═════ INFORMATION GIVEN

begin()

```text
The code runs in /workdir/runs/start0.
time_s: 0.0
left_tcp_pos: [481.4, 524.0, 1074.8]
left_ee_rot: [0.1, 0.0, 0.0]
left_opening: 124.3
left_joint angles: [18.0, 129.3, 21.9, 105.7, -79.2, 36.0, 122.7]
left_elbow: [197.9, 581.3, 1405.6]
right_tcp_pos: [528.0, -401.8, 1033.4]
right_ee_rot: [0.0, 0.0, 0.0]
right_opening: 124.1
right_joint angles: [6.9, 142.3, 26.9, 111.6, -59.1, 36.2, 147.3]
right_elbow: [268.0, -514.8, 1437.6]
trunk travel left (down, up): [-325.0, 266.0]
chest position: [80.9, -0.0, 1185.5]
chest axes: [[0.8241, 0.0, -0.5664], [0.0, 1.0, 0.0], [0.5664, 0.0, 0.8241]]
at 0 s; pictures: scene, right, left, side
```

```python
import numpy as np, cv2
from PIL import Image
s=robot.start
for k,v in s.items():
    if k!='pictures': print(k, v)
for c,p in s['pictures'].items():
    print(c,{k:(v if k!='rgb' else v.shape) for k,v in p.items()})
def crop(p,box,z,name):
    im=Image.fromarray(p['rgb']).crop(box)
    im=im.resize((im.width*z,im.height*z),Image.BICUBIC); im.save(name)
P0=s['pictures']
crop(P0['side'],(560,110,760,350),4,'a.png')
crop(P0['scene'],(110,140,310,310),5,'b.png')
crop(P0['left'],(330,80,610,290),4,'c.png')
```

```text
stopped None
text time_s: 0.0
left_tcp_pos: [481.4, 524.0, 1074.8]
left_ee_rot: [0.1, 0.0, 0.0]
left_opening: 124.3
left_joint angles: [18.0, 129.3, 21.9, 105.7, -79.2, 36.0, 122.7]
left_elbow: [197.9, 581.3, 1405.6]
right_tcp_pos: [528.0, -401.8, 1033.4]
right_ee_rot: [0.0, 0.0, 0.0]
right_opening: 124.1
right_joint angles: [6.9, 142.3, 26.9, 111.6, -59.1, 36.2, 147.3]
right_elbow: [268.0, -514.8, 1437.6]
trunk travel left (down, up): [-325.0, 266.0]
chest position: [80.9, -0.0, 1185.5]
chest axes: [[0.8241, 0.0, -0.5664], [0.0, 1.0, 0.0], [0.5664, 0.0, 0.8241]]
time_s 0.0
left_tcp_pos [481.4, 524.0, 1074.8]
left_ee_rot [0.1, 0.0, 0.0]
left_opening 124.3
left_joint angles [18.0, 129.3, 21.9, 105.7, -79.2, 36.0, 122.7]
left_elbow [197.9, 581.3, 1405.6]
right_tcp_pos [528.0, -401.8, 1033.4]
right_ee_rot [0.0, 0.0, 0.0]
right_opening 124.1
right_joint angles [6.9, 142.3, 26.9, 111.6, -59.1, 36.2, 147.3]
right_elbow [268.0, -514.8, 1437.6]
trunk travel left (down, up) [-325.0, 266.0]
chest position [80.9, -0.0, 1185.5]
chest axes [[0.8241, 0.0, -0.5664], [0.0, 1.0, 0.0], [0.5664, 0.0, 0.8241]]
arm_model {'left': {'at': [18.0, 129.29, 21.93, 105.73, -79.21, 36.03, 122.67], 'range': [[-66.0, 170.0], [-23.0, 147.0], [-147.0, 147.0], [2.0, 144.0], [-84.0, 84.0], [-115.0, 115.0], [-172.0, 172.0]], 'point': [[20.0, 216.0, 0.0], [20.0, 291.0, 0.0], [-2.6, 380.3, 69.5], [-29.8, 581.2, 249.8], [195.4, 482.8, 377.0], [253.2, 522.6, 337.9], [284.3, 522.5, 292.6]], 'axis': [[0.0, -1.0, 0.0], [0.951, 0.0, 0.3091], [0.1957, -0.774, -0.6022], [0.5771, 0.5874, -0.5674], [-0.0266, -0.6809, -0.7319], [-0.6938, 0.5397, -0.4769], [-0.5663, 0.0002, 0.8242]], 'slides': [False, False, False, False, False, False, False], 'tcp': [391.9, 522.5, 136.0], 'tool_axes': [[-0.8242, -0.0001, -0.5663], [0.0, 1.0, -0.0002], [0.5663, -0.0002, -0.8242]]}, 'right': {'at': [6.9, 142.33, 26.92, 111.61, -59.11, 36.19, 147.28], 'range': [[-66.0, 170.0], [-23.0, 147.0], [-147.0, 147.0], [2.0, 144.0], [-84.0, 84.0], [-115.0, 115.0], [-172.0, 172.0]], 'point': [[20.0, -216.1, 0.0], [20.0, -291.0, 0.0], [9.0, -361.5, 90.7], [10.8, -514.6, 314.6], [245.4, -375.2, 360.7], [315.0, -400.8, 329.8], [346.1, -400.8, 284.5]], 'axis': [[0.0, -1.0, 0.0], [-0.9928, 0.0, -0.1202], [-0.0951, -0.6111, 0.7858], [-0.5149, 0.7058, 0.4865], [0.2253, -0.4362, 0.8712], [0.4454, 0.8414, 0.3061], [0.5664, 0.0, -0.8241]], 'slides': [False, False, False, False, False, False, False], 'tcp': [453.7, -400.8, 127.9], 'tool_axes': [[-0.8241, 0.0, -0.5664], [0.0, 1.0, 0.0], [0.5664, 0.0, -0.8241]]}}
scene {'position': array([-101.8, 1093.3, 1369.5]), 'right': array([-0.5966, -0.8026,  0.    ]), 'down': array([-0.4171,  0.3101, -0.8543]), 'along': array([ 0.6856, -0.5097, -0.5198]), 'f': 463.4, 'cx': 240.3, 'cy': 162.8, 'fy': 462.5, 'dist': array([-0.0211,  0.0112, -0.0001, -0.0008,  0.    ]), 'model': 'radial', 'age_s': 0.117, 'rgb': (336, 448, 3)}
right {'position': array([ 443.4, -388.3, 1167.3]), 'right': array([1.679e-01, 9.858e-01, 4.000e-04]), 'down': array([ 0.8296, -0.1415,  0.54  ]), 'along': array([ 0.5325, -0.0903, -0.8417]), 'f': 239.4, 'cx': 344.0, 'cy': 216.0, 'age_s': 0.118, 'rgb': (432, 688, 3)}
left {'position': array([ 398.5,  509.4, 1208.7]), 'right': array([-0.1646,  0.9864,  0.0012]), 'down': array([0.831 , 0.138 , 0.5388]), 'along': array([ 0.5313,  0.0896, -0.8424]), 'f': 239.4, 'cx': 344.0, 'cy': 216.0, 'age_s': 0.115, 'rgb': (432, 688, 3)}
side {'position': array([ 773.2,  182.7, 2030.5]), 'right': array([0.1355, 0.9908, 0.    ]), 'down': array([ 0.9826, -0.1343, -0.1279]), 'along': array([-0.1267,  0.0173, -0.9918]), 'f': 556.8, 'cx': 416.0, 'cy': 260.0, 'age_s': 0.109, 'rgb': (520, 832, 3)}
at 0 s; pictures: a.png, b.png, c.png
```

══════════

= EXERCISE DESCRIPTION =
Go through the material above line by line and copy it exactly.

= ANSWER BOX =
begin()

```text
The code runs in /workdir/runs/start0.
time_s: 0.0
left_tcp_pos: [481.4, 524.0, 1074.8]
left_ee_rot: [0.1, 0.0, 0.0]
left_opening: 124.3
left_joint angles: [18.0, 129.3, 21.9, 105.7, -79.2, 36.0, 122.7]
left_elbow: [197.9, 581.3, 1405.6]
right_tcp_pos: [528.0, -401.8, 1033.4]
right_ee_rot: [0.0, 0.0, 0.0]
right_opening: 124.1
right_joint angles: [6.9, 142.3, 26.9, 111.6, -59.1, 36.2, 147.3]
right_elbow: [268.0, -514.8, 1437.6]
trunk travel left (down, up): [-325.0, 266.0]
chest position: [80.9, -0.0, 1185.5]
chest axes: [[0.8241, 0.0, -0.5664], [0.0, 1.0, 0.0], [0.5664, 0.0, 0.8241]]
at 0 s; pictures: scene, right, left, side
```

```python
import numpy as np, cv2
from PIL import Image
s=robot.start
for k,v in s.items():
    if k!='pictures': print(k, v)
for c,p in s['pictures'].items():
    print(c,{k:(v if k!='rgb' else v.shape) for k,v in p.items()})
def crop(p,box,z,name):
    im=Image.fromarray(p['rgb']).crop(box)
    im=im.resize((im.width*z,im.height*z),Image.BICUBIC); im.save(name)
P0=s['pictures']
crop(P0['side'],(560,110,760,350),4,'a.png')
crop(P0['scene'],(110,140,310,310),5,'b.png')
crop(P0['left'],(330,80,610,290),4,'c.png')
```

```text
stopped None
text time_s: 0.0
left_tcp_pos: [481.4, 524.0, 1074.8]
left_ee_rot: [0.1, 0.0, 0.0]
left_opening: 124.3
left_joint angles: [18.0, 129.3, 21.9, 105.7, -79.2, 36.0, 122.7]
left_elbow: [197.9, 581.3, 1405.6]
right_tcp_pos: [528.0, -401.8, 1033.4]
right_ee_rot: [0.0, 0.0, 0.0]
right_opening: 124.1
right_joint angles: [6.9, 142.3, 26.9, 111.6, -59.1, 36.2, 147.3]
right_elbow: [268.0, -514.8, 1437.6]
trunk travel left (down, up): [-325.0, 266.0]
chest position: [80.9, -0.0, 1185.5]
chest axes: [[0.8241, 0.0, -0.5664], [0.0, 1.0, 0.0], [0.5664, 0.0, 0.8241]]
time_s 0.0
left_tcp_pos [481.4, 524.0, 1074.8]
left_ee_rot [0.1, 0.0, 0.0]
left_opening 124.3
left_joint angles [18.0, 129.3, 21.9, 105.7, -79.2, 36.0, 122.7]
left_elbow [197.9, 581.3, 1405.6]
right_tcp_pos [528.0, -401.8, 1033.4]
right_ee_rot [0.0, 0.0, 0.0]
right_opening 124.1
right_joint angles [6.9, 142.3, 26.9, 111.6, -59.1, 36.2, 147.3]
right_elbow [268.0, -514.8, 1437.6]
trunk travel left (down, up) [-325.0, 266.0]
chest position [80.9, -0.0, 1185.5]
chest axes [[0.8241, 0.0, -0.5664], [0.0, 1.0, 0.0], [0.5664, 0.0, 0.8241]]
arm_model {'left': {'at': [18.0, 129.29, 21.93, 105.73, -79.21, 36.03, 122.67], 'range': [[-66.0, 170.0], [-23.0, 147.0], [-147.0, 147.0], [2.0, 144.0], [-84.0, 84.0], [-115.0, 115.0], [-172.0, 172.0]], 'point': [[20.0, 216.0, 0.0], [20.0, 291.0, 0.0], [-2.6, 380.3, 69.5], [-29.8, 581.2, 249.8], [195.4, 482.8, 377.0], [253.2, 522.6, 337.9], [284.3, 522.5, 292.6]], 'axis': [[0.0, -1.0, 0.0], [0.951, 0.0, 0.3091], [0.1957, -0.774, -0.6022], [0.5771, 0.5874, -0.5674], [-0.0266, -0.6809, -0.7319], [-0.6938, 0.5397, -0.4769], [-0.5663, 0.0002, 0.8242]], 'slides': [False, False, False, False, False, False, False], 'tcp': [391.9, 522.5, 136.0], 'tool_axes': [[-0.8242, -0.0001, -0.5663], [0.0, 1.0, -0.0002], [0.5663, -0.0002, -0.8242]]}, 'right': {'at': [6.9, 142.33, 26.92, 111.61, -59.11, 36.19, 147.28], 'range': [[-66.0, 170.0], [-23.0, 147.0], [-147.0, 147.0], [2.0, 144.0], [-84.0, 84.0], [-115.0, 115.0], [-172.0, 172.0]], 'point': [[20.0, -216.1, 0.0], [20.0, -291.0, 0.0], [9.0, -361.5, 90.7], [10.8, -514.6, 314.6], [245.4, -375.2, 360.7], [315.0, -400.8, 329.8], [346.1, -400.8, 284.5]], 'axis': [[0.0, -1.0, 0.0], [-0.9928, 0.0, -0.1202], [-0.0951, -0.6111, 0.7858], [-0.5149, 0.7058, 0.4865], [0.2253, -0.4362, 0.8712], [0.4454, 0.8414, 0.3061], [0.5664, 0.0, -0.8241]], 'slides': [False, False, False, False, False, False, False], 'tcp': [453.7, -400.8, 127.9], 'tool_axes': [[-0.8241, 0.0, -0.5664], [0.0, 1.0, 0.0], [0.5664, 0.0, -0.8241]]}}
scene {'position': array([-101.8, 1093.3, 1369.5]), 'right': array([-0.5966, -0.8026,  0.    ]), 'down': array([-0.4171,  0.3101, -0.8543]), 'along': array([ 0.6856, -0.5097, -0.5198]), 'f': 463.4, 'cx': 240.3, 'cy': 162.8, 'fy': 462.5, 'dist': array([-0.0211,  0.0112, -0.0001, -0.0008,  0.    ]), 'model': 'radial', 'age_s': 0.117, 'rgb': (336, 448, 3)}
right {'position': array([ 443.4, -388.3, 1167.3]), 'right': array([1.679e-01, 9.858e-01, 4.000e-04]), 'down': array([ 0.8296, -0.1415,  0.54  ]), 'along': array([ 0.5325, -0.0903, -0.8417]), 'f': 239.4, 'cx': 344.0, 'cy': 216.0, 'age_s': 0.118, 'rgb': (432, 688, 3)}
left {'position': array([ 398.5,  509.4, 1208.7]), 'right': array([-0.1646,  0.9864,  0.0012]), 'down': array([0.831 , 0.138 , 0.5388]), 'along': array([ 0.5313,  0.0896, -0.8424]), 'f': 239.4, 'cx': 344.0, 'cy': 216.0, 'age_s': 0.115, 'rgb': (432, 688, 3)}
side {'position': array([ 773.2,  182.7, 2030.5]), 'right': array([0.1355, 0.9908, 0.    ]), 'down': array([ 0.9826, -0.1343, -0.1279]), 'along': array([-0.1267,  0.0173, -0.9918]), 'f': 556.8, 'cx': 416.0, 'cy': 260.0, 'age_s': 0.109, 'rgb': (520, 832, 3)}
at 0 s; pictures: a.png, b.png, c.png
```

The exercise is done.